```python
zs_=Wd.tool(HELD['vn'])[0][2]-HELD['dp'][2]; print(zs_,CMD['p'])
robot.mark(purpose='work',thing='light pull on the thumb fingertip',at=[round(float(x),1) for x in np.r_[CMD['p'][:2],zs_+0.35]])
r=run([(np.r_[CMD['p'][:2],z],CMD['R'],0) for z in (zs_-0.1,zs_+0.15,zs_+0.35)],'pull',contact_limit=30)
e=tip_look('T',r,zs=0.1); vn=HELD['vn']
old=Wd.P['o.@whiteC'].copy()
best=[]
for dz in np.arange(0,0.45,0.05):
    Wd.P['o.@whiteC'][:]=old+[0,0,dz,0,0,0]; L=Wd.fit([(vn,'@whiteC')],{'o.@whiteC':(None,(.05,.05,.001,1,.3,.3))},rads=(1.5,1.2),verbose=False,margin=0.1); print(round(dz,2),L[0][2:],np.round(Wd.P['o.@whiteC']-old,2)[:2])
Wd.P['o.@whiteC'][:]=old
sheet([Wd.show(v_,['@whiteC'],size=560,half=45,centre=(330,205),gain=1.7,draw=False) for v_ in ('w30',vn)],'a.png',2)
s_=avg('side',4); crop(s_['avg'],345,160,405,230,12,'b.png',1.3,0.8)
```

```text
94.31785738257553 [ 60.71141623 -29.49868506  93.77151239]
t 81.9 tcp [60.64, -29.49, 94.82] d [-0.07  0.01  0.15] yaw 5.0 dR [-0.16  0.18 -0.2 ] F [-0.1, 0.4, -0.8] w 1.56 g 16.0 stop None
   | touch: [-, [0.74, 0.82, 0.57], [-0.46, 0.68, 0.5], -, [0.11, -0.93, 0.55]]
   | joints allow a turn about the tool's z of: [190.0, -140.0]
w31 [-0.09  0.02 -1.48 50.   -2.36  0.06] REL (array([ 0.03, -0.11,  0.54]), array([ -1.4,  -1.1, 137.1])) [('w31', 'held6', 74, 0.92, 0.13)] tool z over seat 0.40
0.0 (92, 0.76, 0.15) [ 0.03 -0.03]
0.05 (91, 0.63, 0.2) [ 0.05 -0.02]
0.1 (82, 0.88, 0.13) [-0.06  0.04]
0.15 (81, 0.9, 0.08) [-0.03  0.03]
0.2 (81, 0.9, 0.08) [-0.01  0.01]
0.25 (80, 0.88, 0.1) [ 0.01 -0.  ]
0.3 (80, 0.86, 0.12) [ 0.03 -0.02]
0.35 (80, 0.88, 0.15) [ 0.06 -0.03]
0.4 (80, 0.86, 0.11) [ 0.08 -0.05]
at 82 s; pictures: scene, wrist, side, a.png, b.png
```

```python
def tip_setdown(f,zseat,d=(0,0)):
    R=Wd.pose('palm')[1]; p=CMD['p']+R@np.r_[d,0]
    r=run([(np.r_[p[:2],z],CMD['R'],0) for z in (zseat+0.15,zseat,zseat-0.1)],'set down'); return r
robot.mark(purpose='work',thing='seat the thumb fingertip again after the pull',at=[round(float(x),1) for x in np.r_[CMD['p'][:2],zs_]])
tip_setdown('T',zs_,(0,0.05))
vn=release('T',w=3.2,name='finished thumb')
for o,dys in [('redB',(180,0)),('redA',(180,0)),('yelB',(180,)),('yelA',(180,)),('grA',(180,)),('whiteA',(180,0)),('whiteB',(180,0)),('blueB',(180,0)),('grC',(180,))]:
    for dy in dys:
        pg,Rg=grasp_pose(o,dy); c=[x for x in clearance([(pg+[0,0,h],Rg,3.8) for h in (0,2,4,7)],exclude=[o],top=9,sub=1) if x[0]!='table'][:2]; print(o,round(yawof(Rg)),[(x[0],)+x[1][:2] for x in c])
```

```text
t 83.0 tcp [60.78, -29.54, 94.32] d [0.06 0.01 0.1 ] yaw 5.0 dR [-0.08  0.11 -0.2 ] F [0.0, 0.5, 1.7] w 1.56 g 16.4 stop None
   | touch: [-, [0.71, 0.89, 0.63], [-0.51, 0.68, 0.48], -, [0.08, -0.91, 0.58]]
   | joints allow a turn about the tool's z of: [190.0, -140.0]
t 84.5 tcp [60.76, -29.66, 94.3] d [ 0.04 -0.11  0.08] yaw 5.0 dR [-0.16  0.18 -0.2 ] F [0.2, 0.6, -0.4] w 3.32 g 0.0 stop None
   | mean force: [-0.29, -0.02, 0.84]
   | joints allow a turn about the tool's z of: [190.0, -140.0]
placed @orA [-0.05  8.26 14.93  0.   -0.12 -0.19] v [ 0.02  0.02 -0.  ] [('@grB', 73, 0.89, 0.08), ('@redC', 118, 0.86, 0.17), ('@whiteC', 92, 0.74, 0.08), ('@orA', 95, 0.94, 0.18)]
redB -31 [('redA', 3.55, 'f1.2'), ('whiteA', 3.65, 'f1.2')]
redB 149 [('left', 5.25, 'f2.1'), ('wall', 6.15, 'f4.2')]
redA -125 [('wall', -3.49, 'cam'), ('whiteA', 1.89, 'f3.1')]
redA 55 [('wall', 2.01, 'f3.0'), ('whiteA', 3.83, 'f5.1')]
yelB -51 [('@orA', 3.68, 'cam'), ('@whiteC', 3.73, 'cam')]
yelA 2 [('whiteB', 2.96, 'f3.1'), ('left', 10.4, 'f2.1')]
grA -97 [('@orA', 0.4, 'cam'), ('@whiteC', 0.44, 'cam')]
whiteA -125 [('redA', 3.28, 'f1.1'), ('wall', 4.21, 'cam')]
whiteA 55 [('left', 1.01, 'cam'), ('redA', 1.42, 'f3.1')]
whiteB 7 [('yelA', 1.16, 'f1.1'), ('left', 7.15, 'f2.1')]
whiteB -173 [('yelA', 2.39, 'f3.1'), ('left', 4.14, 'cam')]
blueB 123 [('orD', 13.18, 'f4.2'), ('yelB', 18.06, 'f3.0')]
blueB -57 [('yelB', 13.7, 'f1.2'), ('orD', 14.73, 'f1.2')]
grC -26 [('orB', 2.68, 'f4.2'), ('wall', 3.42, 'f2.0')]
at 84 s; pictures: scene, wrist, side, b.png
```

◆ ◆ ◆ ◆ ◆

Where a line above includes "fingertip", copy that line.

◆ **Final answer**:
robot.mark(purpose='work',thing='light pull on the thumb fingertip',at=[round(float(x),1) for x in np.r_[CMD['p'][:2],zs_+0.35]])
robot.mark(purpose='work',thing='seat the thumb fingertip again after the pull',at=[round(float(x),1) for x in np.r_[CMD['p'][:2],zs_]])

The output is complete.